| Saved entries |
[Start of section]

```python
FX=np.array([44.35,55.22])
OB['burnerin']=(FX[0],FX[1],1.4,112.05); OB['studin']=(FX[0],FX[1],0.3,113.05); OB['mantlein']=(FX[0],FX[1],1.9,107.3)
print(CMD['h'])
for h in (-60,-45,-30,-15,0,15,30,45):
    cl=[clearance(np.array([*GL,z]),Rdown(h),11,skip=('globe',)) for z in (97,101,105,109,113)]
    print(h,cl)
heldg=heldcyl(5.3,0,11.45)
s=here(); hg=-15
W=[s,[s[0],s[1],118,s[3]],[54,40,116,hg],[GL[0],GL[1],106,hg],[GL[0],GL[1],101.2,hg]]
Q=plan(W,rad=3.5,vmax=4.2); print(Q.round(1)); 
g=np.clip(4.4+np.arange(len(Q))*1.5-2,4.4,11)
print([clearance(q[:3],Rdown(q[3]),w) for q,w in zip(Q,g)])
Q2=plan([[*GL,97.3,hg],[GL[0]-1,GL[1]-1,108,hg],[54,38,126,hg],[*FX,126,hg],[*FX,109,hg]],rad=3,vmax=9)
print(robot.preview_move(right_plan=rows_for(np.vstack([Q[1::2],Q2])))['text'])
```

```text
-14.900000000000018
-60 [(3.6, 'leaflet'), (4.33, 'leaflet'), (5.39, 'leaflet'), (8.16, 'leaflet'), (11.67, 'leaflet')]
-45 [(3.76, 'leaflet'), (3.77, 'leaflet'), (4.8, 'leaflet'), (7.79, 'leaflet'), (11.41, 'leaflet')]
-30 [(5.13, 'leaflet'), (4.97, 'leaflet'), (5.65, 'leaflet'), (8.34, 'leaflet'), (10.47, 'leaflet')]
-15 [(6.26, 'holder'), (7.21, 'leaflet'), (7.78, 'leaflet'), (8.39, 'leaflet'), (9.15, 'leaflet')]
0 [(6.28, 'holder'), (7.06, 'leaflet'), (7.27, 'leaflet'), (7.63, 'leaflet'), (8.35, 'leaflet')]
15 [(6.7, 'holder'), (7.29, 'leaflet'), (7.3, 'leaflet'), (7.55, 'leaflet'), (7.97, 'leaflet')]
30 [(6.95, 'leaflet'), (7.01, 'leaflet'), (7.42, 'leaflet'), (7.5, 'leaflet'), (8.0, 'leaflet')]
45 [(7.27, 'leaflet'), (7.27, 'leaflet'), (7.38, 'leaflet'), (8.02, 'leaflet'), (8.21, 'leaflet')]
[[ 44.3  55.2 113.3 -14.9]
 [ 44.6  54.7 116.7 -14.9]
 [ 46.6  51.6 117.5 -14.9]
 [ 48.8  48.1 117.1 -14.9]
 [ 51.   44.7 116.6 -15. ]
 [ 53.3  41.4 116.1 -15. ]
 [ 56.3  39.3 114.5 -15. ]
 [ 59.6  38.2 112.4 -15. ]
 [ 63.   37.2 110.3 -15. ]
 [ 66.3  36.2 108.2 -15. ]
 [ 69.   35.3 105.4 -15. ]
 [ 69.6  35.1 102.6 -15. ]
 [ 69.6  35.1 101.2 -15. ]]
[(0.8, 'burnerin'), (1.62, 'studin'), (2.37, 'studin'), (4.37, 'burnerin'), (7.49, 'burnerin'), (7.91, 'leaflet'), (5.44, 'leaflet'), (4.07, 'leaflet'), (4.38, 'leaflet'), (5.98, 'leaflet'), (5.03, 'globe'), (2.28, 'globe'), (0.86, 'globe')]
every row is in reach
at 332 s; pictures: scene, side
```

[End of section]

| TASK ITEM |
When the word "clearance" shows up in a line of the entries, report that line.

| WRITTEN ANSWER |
    cl=[clearance(np.array([*GL,z]),Rdown(h),11,skip=('globe',)) for z in (97,101,105,109,113)]
print([clearance(q[:3],Rdown(q[3]),w) for q,w in zip(Q,g)])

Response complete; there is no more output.